Este domingo 14 de noviembre se celebran las elecciones generales y una de las preguntas que siempre aparece en esta jornada es si una persona que va a votar puede ser obligada a ser presidente de mesa. Lo cierto es que esos casos no están contemplados en el Código Nacional Electoral, por lo cual no es una obligación.

Según el Código Nacional Electoral, para la designación de las autoridades de mesa se da prioridad a los electores que resulten de una selección aleatoria por medios informáticos, en la que se tiene en cuenta el grado de instrucción y edad, a los electores que hayan sido capacitados a tal efecto y a los inscriptos en el Registro Público de Postulantes a Autoridades de Mesa.

El caso de que una persona concurra a votar a primera hora y sea elegida como autoridad de mesa por ausencia del designado no está contemplado en el código, que especifica que solo un Juez Federal Electoral puede nombrar a cada ciudadano como autoridad de mesa.

Esto indicaría que si una persona es consultada sobre la posibilidad de reemplazar a una autoridad de mesa ante ausencia o abandono, quedaría dentro de la posibilidad de cada uno aceptar o no, dado que no sería una obligación.

Cuánto cobran las autoridades de mesa

Los ciudadanos que se desempeñan como autoridades de mesa reciben una compensación consistente en una suma fija en concepto de viáticos. El Gobierno determinó que en las elecciones 2021 cobrarán 2.500 pesos por las PASO y otro tanto por las generales. En octubre dispuso, además, pagarles un adicional de 1000 pesos por cada jornada electoral.

Por otro lado, la justicia estableció el pago de 1.500 pesos a los ciudadanos que hayan participado de actividades de capacitación reconocidas por la Justicia Nacional Electoral y de 4.500 pesos para los que sean designados como delegados en los locales de votación.

Las autoridades de mesa de las elecciones 2021 fueron designadas por la Justicia Nacional Electoral para actuar tanto en las PASO como en las generales.

Tanto el presidente de mesa como el suplente, según el artículo 76 de este código, tienen la obligación de estar presentes en el momento de apertura y clausura del acto electoral, siendo su misión velar por el correcto y normal desarrollo del mismo. Al reemplazarse entre sí, dejarán constancia escrita de la hora en que toman y dejan el cargo.

Exceptuados

La excusación de los que resulten designados se formulará dentro de los tres días de notificados y únicamente podrán invocarse razones de enfermedad o de fuerza mayor debidamente justificadas. Es causal de excepción también desempeñar funciones de organización o dirección de un partido político o ser candidato.

Para justificar la excepción por enfermedad se debe presentar un certificado extendido por médicos de sanidad nacional, provincial o municipal, en ese orden. Si la certificación es extendida por un médico particular, la Justicia puede hacer verificar su exactitud.

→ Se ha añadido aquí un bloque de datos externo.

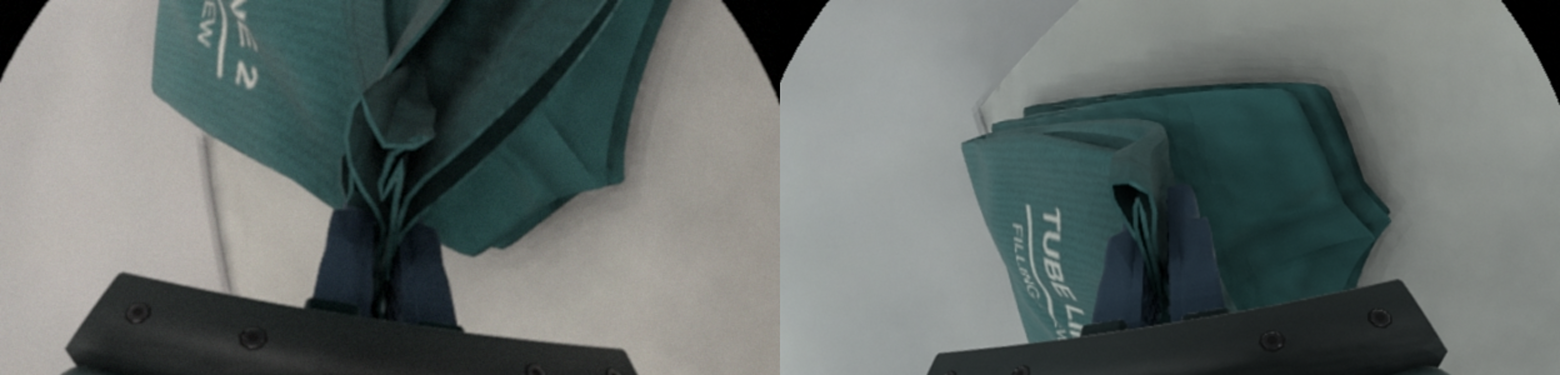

En caso de ausentarse o abandonar la función sin justificativo válido, se comete un delito electoral, para el que corresponde una pena de prisión de seis meses a dos años.

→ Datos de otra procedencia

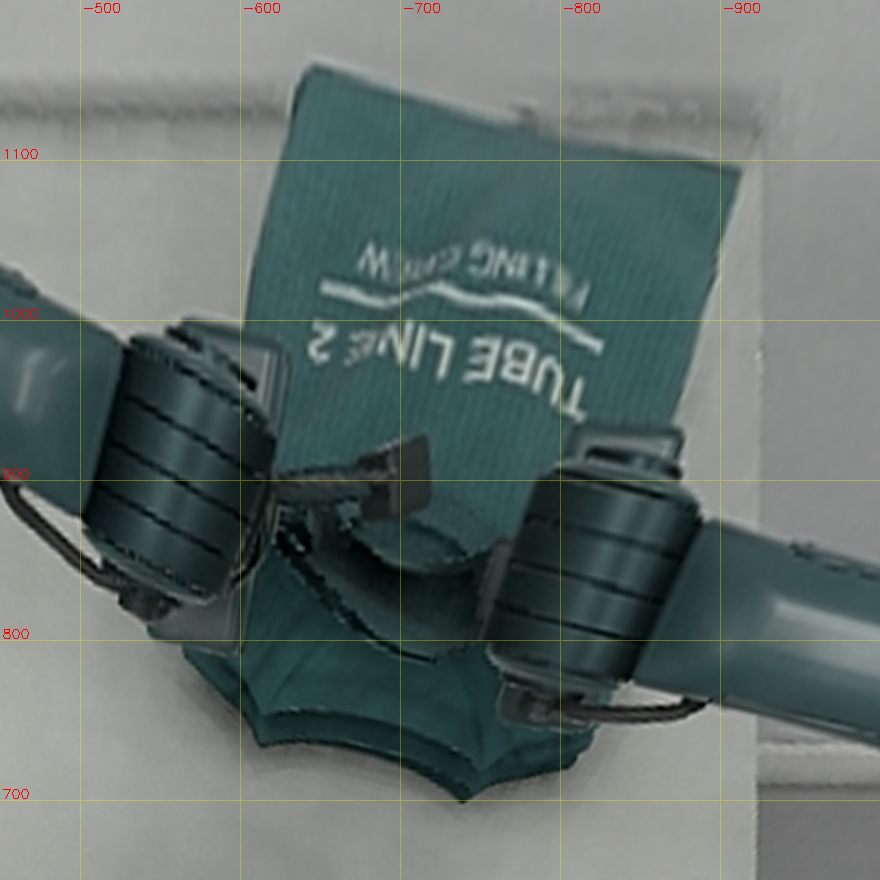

Esta sanción es detallada por el artículo 132 de este código, que especifica que "se penará con prisión de seis meses a dos años a los funcionarios y a los electores designados para el desempeño de funciones que sin causa justificada dejen de concurrir al lugar donde deban cumplirlas o hicieren abandono de ellas".

Incluso, el artículo 81 le da la potestad a la autoridad policial para que adopte "previsiones necesarias" a fin de que los agentes afectados conozcan los domicilios de las autoridades designadas "para que en caso de inasistencia a la hora de apertura, procedan a obtener por los medios más adecuados el comparendo de los titulares al desempeño de sus funciones”.